United States – Washington – Newspapers

Washington State historic newspapers added to their digital collection of newspapers this week. With nearly 50,000 digitized pages from historical newspapers based in Centralia, Eatonville, Tacoma, and Spokane newest titles include the Centralia Daily Hub (1914-16), The Eatonville Dispatch (1916-61) and Den Danske Kronike (1916-17), a Danish-English publication based in Spokane.

The Centralia and Eatonville papers were added this month and Den Danske Kronike was added last summer, along with the Tacoma Evening Telegraph (1886-87).

You will be able to search this newspaper collection for free from the Washington State Library website.

Family History Episode 25 – Using Civil Birth Records in Family History Research

Listen to the Family History: Genealogy Made Easy podcast by Lisa Louise Cooke. It’s a great series for learning the research ropes and well as refreshing your skills.

Family History: Genealogy Made Easy Podcast
with Lisa Louise Cooke
Republished April 1, 2014

https://lisalouisecooke.com/familyhistorypodcast/audio/fh25.mp3

Download the Show Notes for this Episode

Welcome to this step-by-step series for beginning genealogists—and more experienced ones who want to brush up or learn something new. I first ran this series in 2008-09. So many people have asked about it, I’m bringing it back in weekly segments.

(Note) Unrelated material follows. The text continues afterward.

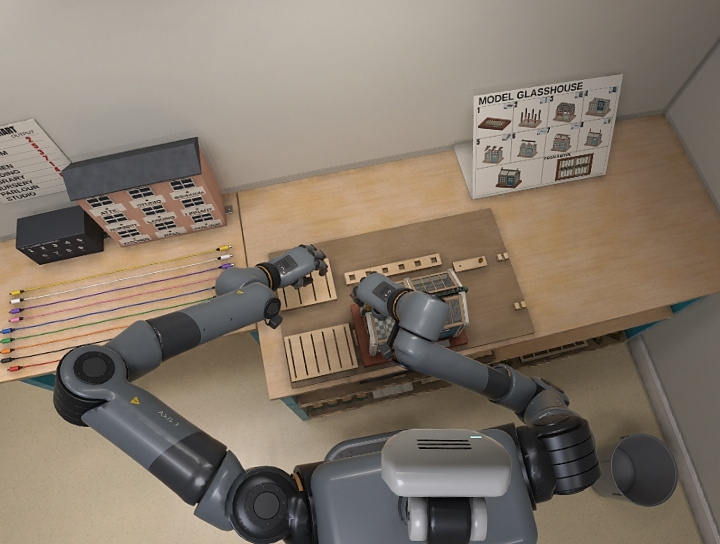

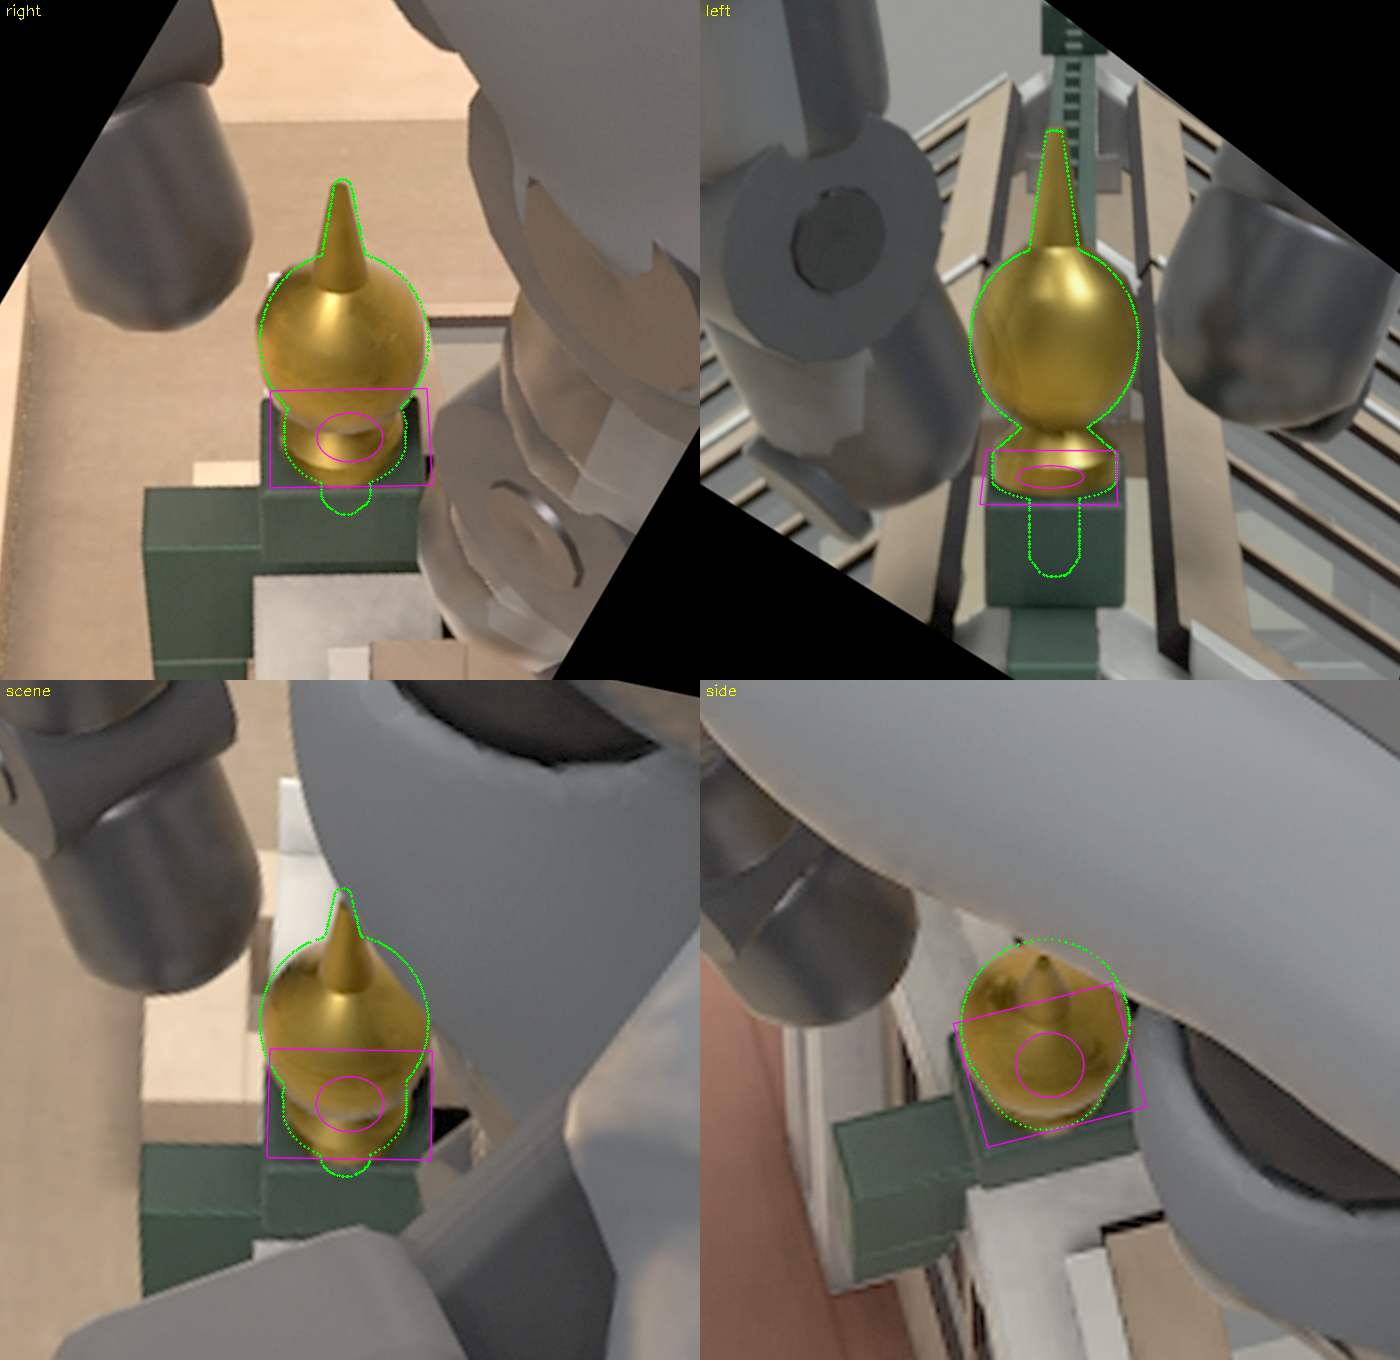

Episode 25Using Civil Birth Records in Family History

In our last episode we covered marriage records. We finish up vital records in this episode by going back to the beginning: birth records.

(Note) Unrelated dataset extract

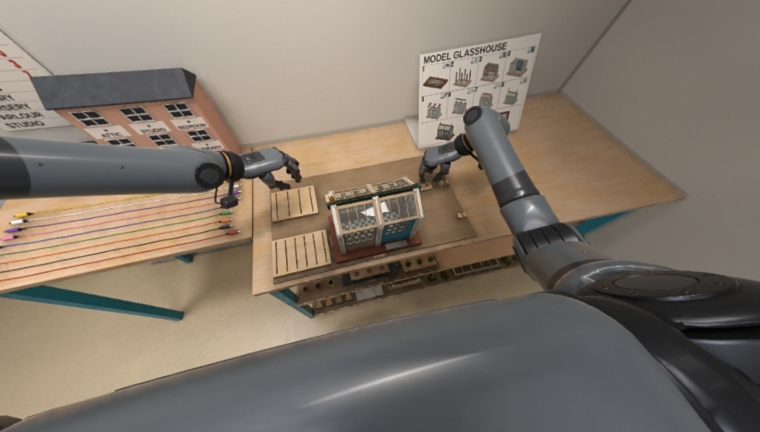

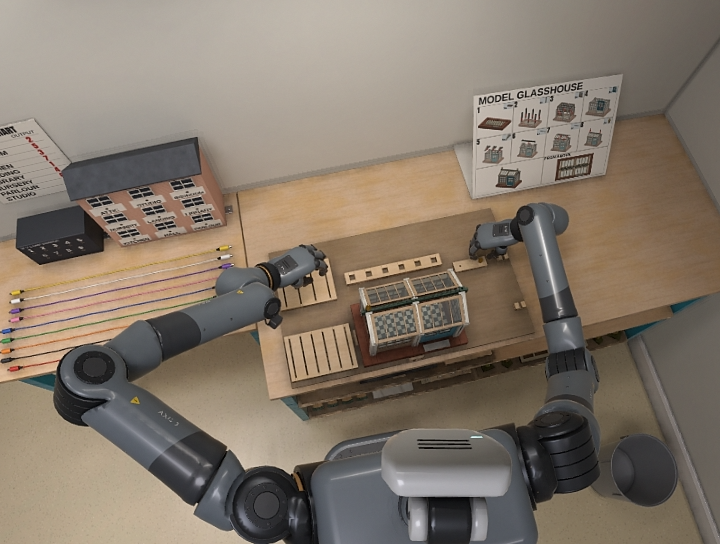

There are two major categories: civil and church records. Today I’m bringing in professional genealogist Arlene H. Eakle, PhD, who will helps us to see the challenges we face and the success we can have locating civil birth records. (In Episode 26, Arlene will join me again to walk us through the world of church birth records.)

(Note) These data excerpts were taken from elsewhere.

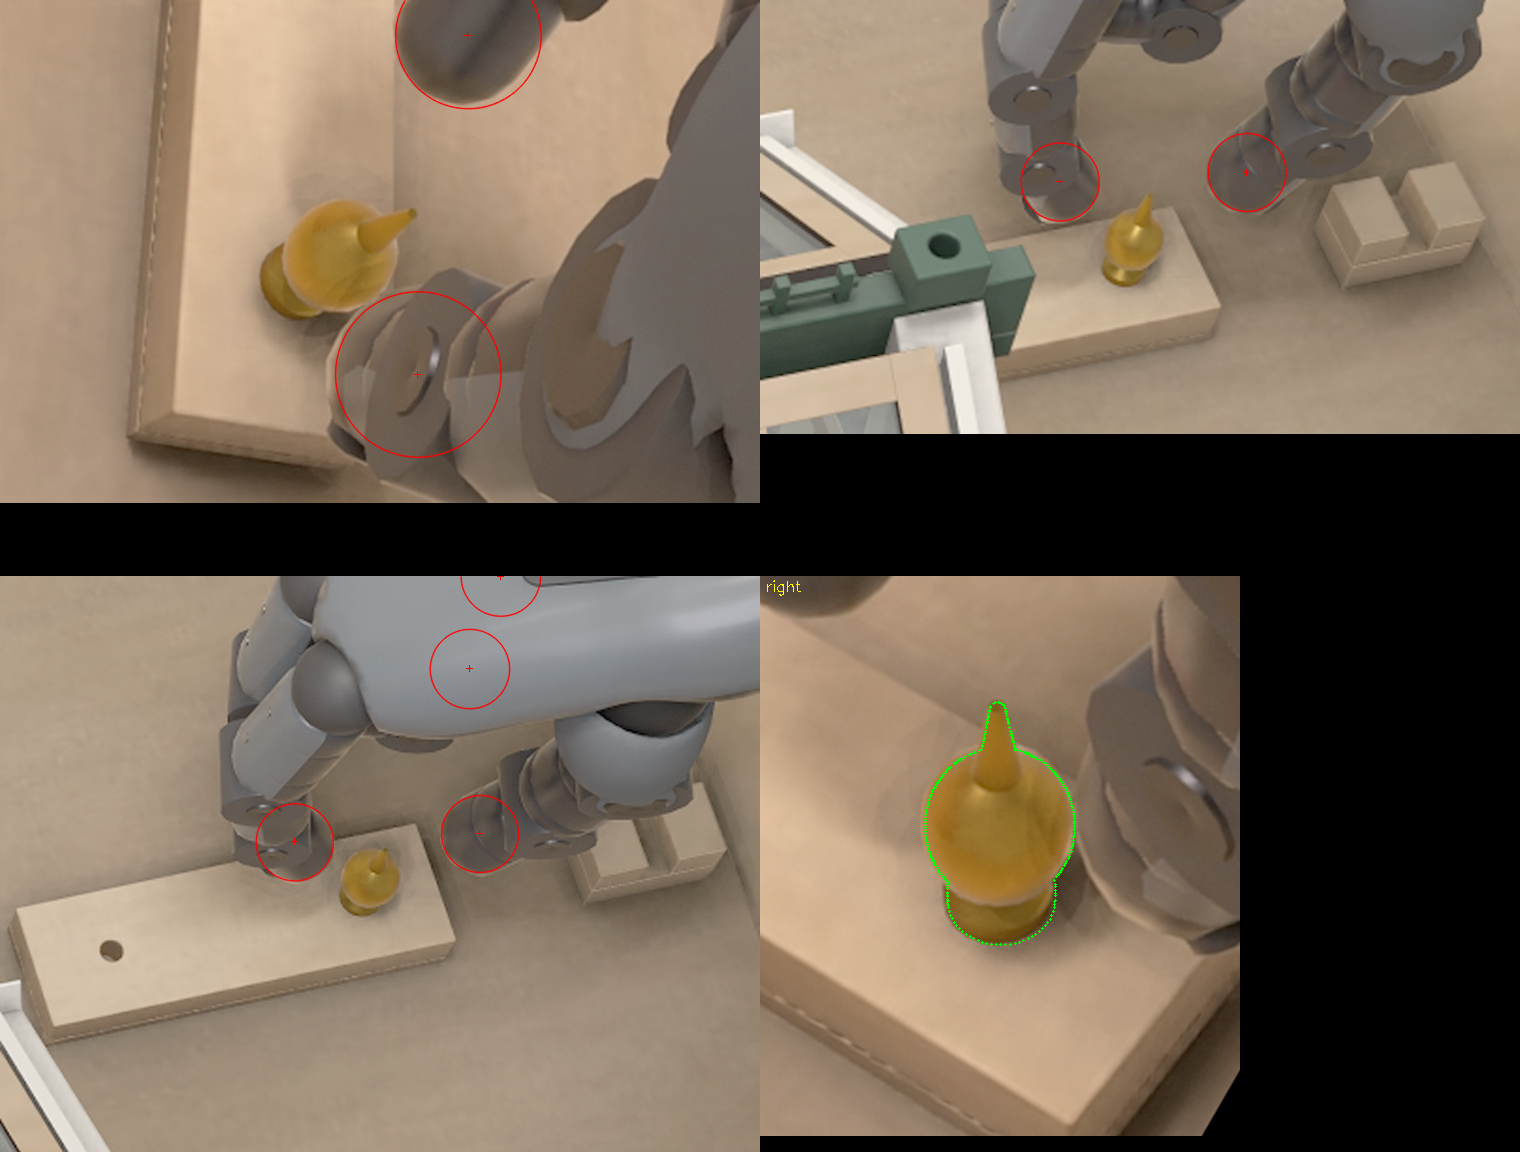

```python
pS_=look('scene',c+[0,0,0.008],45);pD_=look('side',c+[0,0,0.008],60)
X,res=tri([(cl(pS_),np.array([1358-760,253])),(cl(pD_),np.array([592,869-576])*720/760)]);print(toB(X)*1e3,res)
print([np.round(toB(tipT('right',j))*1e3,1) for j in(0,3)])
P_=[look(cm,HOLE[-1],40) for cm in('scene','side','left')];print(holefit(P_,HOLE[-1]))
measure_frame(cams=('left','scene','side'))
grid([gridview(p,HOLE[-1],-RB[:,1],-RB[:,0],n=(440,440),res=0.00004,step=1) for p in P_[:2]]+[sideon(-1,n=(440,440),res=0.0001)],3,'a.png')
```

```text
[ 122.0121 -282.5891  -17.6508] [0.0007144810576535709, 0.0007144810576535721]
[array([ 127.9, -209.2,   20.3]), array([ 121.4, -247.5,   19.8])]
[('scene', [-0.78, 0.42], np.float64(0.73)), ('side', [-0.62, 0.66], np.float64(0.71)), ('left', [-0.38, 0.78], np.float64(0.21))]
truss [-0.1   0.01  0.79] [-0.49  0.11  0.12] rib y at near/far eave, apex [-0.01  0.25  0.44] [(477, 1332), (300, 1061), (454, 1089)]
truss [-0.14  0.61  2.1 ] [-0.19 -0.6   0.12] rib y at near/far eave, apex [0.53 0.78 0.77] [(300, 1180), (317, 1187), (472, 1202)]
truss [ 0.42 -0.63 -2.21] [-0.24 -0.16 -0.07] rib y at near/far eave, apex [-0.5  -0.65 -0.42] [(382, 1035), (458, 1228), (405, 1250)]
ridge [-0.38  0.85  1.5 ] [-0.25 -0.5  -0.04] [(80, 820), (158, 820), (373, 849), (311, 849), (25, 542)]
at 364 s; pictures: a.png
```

Here are some take-away tips from our discussion in this episode:

  • When you start researching in a new area, learn when government birth records began to be kept. Every state and some cities began birth registration at different times. Today, in some states you order records before a certain date from the local government and more recent ones from the state vital records office. Do your research! Start with this Vital Records Chart from Family Tree Magazine.
  • In the U.S., most government birth records were kept by the county, except in New England and independent cities. In the 20th century, the state took buy medication cart over jurisdiction of vital records in most states.
  • Birth records often have the names of parents and child and the place and date of birth. You may also find parents’ birthplaces, marital status of parents and even the date of marriage.
  • A single locale may have logged births in multiple sources, for example, for those who lived in or outside the city limits, or segregated records for blacks.
  • The actual birth record may have been logged as part of a list of names on a columned form. Birth certificates are a modern thing!
  • Some records have been digitized and indexed or microfilmed. Check the Family History Library catalog on FamilySearch.org first. If they have birth records, they’ll tell you whether they’ve been digitized or indexed on their site, or whether they’re available on microfilm.
  • Of course, many birth records are also available on subscription websites like Ancestry.com, FindMyPast.com, MyHeritage.com and more. If you are a subscriber, check their online holdings, too.
  • When ordering a birth record from a government office, they may type up a certificate to send you. That’s nice, but also ask for a photocopy of the original birth entry or record. There’s often more on the original record than the certificate—and you’ll minimize errors by looking at the real record.

Arlene H. Eakle, Ph.D., is the president and founder of The Genealogical Institute, Inc. and a professional genealogist since 1962. She holds both MA and Ph.D. in English History and an Associate degree in Nursing.